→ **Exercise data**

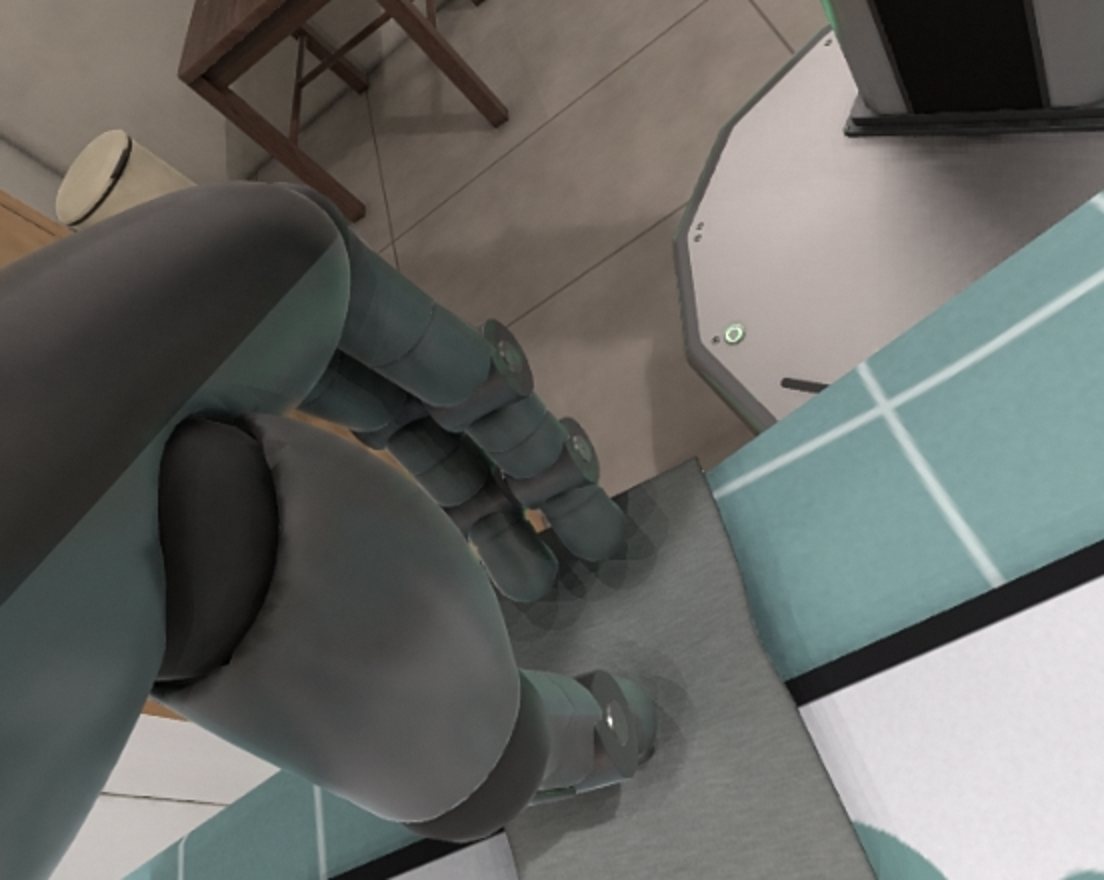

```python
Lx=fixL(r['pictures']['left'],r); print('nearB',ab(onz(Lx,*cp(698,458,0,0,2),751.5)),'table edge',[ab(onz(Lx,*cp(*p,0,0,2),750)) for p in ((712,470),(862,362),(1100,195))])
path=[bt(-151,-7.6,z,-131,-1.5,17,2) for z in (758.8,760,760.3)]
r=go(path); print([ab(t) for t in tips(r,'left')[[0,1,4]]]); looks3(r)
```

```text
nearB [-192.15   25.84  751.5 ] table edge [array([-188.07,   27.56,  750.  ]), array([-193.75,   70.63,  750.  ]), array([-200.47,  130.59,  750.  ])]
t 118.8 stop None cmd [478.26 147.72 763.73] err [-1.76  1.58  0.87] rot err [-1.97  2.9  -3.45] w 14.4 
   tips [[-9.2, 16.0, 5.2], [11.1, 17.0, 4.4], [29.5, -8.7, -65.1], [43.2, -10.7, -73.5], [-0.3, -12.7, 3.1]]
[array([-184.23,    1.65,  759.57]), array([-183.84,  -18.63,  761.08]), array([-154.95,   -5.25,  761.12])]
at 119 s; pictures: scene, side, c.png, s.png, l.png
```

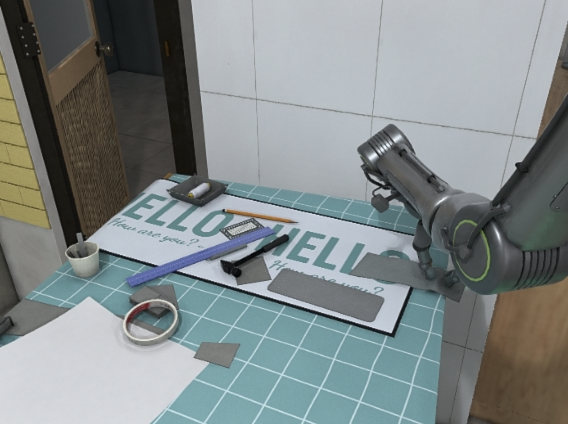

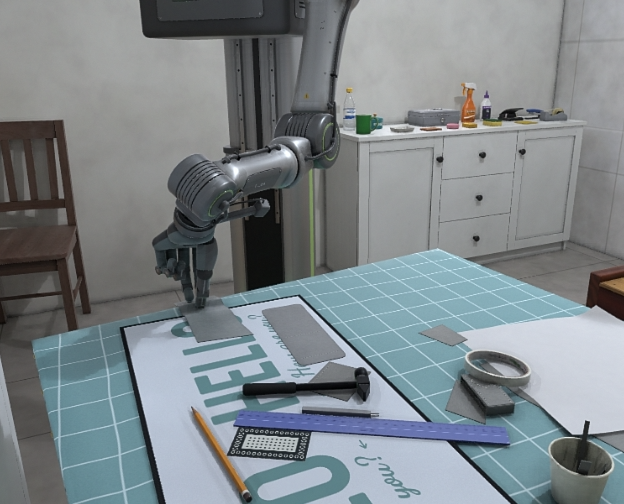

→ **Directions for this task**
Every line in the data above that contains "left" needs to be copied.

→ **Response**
Lx=fixL(r['pictures']['left'],r); print('nearB',ab(onz(Lx,*cp(698,458,0,0,2),751.5)),'table edge',[ab(onz(Lx,*cp(*p,0,0,2),750)) for p in ((712,470),(862,362),(1100,195))])
r=go(path); print([ab(t) for t in tips(r,'left')[[0,1,4]]]); looks3(r)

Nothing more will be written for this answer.